Descendentes e ex-escravos ricos que voltaram para a Africa

De praxe pensamos que os descendentes dos escravos eram pobres. No final do Séc. XIX, muitos escravos alforriados voltaram para a África e até hoje são chamados de comunidades brasileiras. Muitos se enriqueceram e tornaram-se as elites africanas, principalmente na cidade de Lagos.

Abaixo fotos tiradas no Brasil, Nigéria e Benin, dessa interessante história desconhecida de muitos – ex-escravos e descendentes que se tornaram ricos comerciantes, médicos, advogados, políticos, donos de muitas propriedades.

Essa pintura é de Debret (1839). Retrata o oficial de barbeiro no Brasil, que quase sempre era negro ou mulato. O europeu chocava com tal, mas o habitante do Rio de Janeiro utilizava vários trabalhos realizados por escravos. O barbeiro podia ser ao mesmo tempo, um cabeleireiro, um cirurgião que utiliza bisturi e um destro aplicador de sanguessugas, técnica bem utilizada como anestesia. Segundo os viajantes Th. Lindley e Wetherell, na Bahia, os barbeiros eram de músicos a arrancadores de dentes.
A esquerda, escrava doméstica. Artur Gomes Leal com sua ama-de-leite Mônica, 1860. A direita, escravo alforriado. Carte visite (Coleção Francisco Rodrigues, Fundação joaquim Nabuco, Recife).

Escrava de ganho, vendendo frutas no Brasil, cerca de 1860. (Museu Imperial, Petrópolis)

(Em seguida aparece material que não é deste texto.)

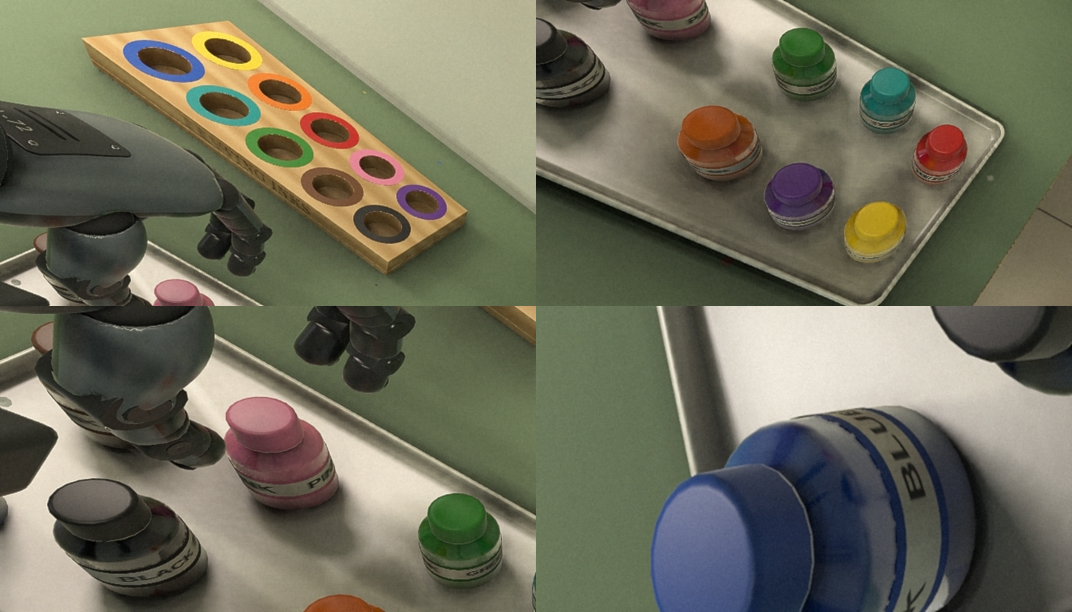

Crioula, 1885. O termo crioulo, nesse caso, é denominação principalmente linguística africana, mas também para denominar grupos étnicos em várias regiões da África. A direita, Iorubá (grupo étnico da África Ocidental, sendo o segundo maior grupo da Nigéria) com escoriações características, fotografado em Salvador em 1885. (Coleção Tempostal, Salvador).

Escravos do eito numa fazenda fluminense por volta de 1885 (Museu Imperial, Petrópolis).

Costureiras brasileiras em Abeokutá (capital do estado de Ogun, na Nigéria), sec. XIX (Société des Missions Africaines, Roma). Com certeza retornaram a terra África.

Os homens mais ricos da comunidade brasileira, ou seja, ex-escravos do Brasil que voltaram a África, mandavam seus filhos para estudar na Europa ou na Bahia. Assim se formaram os primeiros médicos e advogados da Nigéria, como Plácido e Honório Assumpção. As carreiras de funcionário do governo colonial inglês e em empresas estrangeiras atraíam muito dos chamados “brazilian descendants”. Os irmãos acima adotaram o nome iorubá Alakija. Parte da família voltou para a Bahia no começo do sec. XX. (Documento da família fotografado por Pierre Verger).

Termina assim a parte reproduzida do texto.